Mason’s appointment as musical director at the Hideaway Club in Streatham in 2012 gave her free rein to unleash her creative spirit and allowed her to take her Bowie ideas further. She then, by chance, met singer David McAlmont, whose musical experiences span Michael Nyman and Bond composer David Arnold, the 1990s McAlmont & Butler hit Yes and his more recent Billie Holiday shows. His falsetto style can suggest Bowie without in any way trying to emulate him, as the EP’s version of Fame illustrates.
McAlmont, in turn, introduced Mason to Sam Obernik, the Dublin-born, London-based singer with a raft of Top 40 singles and dancefloor smashes to her name, who lends her siren voice to Wild is the Wind on the EP.
The icing on the cake of Mason’s Bowie experience came when, last year, she successfully auditioned for Holy Holy, the supergroup featuring long-time Bowie producer Tony Visconti and ex-Spiders from Mars drummer, Woody Woodmansey.
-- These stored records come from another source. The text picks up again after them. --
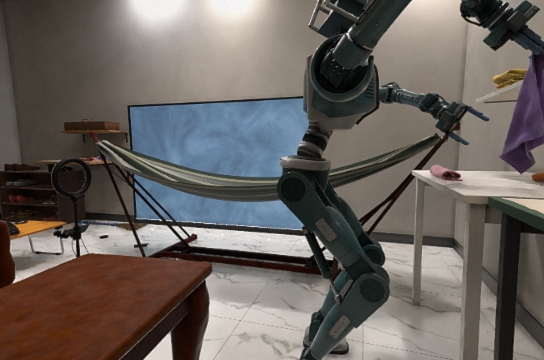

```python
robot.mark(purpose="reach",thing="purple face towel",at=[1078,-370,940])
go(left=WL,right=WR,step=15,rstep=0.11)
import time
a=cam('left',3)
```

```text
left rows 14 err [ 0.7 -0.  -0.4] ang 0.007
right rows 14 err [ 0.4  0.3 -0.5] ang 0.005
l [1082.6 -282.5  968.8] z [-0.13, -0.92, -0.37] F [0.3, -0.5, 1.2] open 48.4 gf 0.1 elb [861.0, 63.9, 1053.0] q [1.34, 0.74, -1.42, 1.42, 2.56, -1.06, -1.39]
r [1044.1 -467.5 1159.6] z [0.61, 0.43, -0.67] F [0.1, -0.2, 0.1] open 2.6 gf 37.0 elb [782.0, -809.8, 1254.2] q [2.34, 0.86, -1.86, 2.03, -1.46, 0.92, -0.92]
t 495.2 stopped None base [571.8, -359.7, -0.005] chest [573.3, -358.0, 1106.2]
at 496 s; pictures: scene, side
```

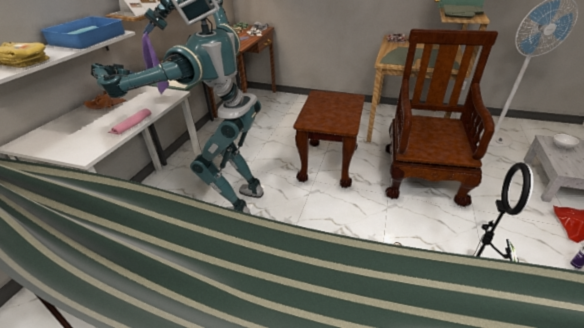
“For a Bowie fan like me this was amazing,” she says. “I never got to meet David Bowie so to find myself working with the producer who did so much to help shape his music over so many years – and Ziggy Stardust’s drummer – was a dream come true. Plus, you get to hear all these great stories in the van on the way to gigs.”
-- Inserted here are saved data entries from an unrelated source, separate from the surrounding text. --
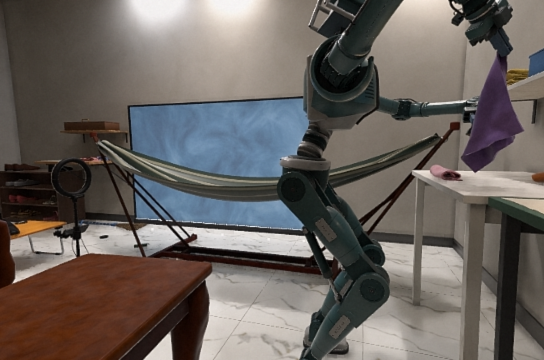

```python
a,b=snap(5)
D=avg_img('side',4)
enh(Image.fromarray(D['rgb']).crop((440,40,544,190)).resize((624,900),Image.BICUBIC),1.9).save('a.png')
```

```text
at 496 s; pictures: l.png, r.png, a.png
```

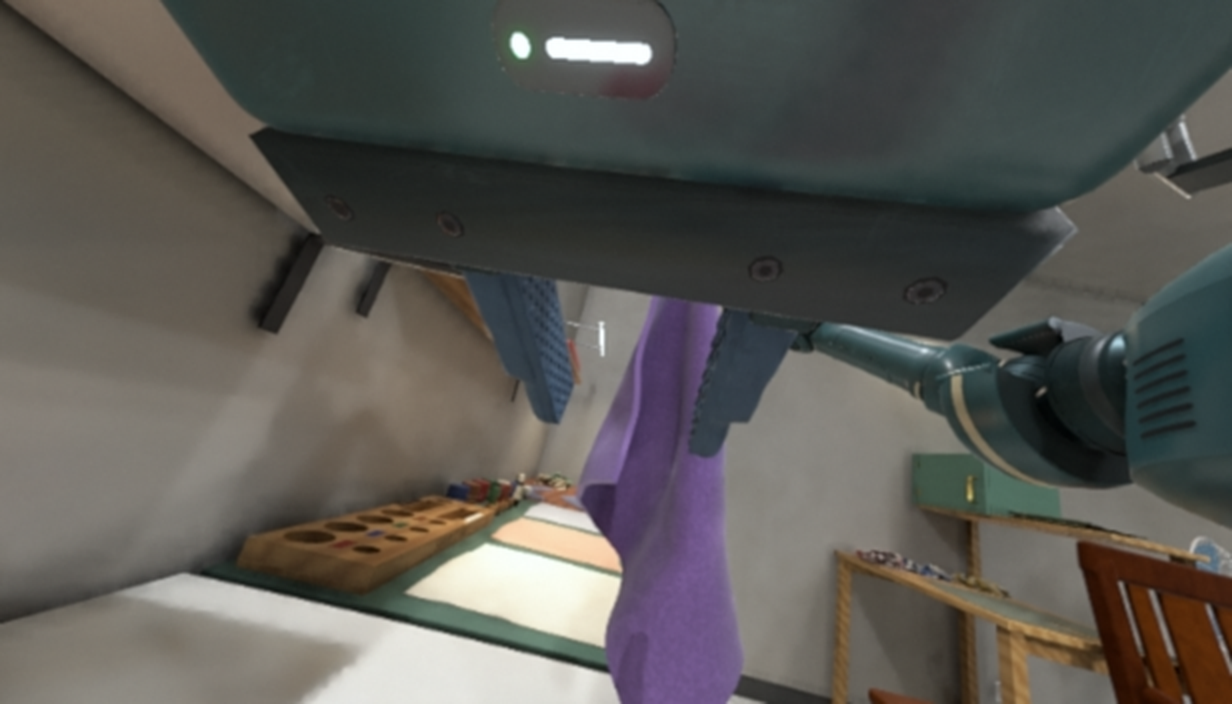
Wall to Wall Bowie – the band – has earned a reputation for putting on exciting live shows that invariably sell out and Mason hopes the EP will appeal both to die-hard Bowie fans and more recent converts to his music. The next show is at Ronnie Scott’s on 10 August.
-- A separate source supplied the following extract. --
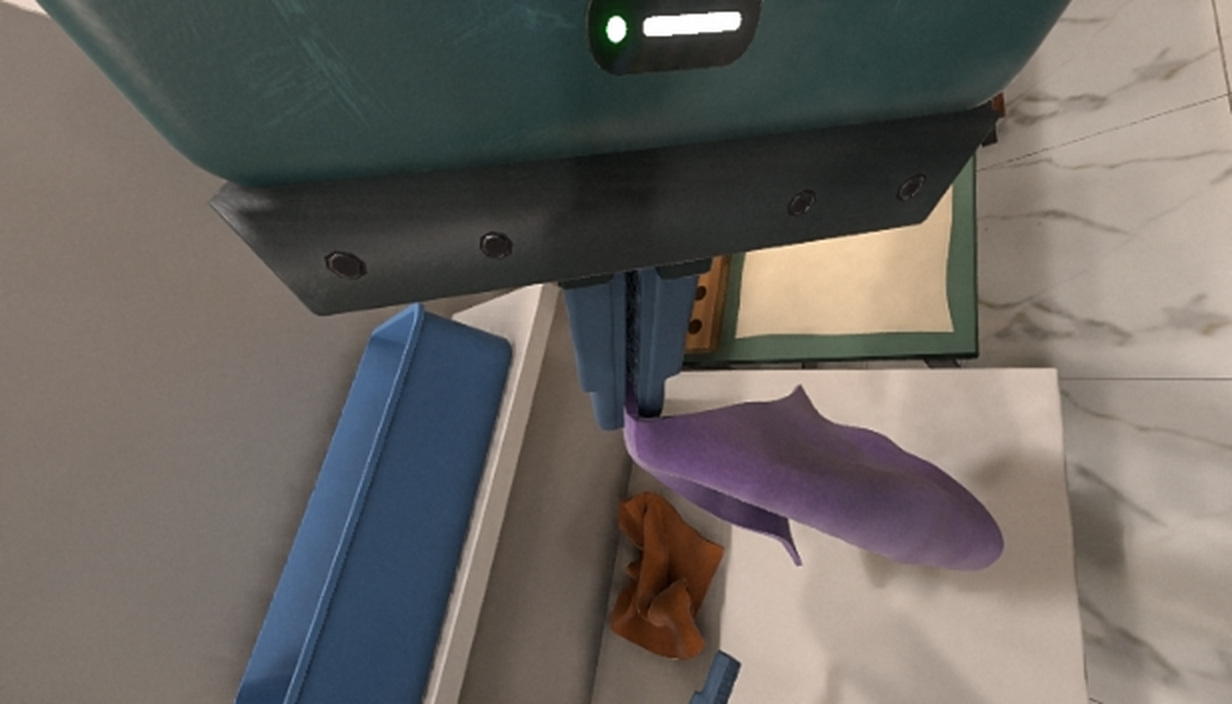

“Bowie’s songs don’t age, for me, and the records still sound as strong as they did when they came out,” she says. “I think that’s why so many young music fans have been discovering him, as well as bands like Queen, because there’s great energy and excitement in these recordings and I’d like to think that we’ve captured the essence of Bowie, just in a different way to the originals.”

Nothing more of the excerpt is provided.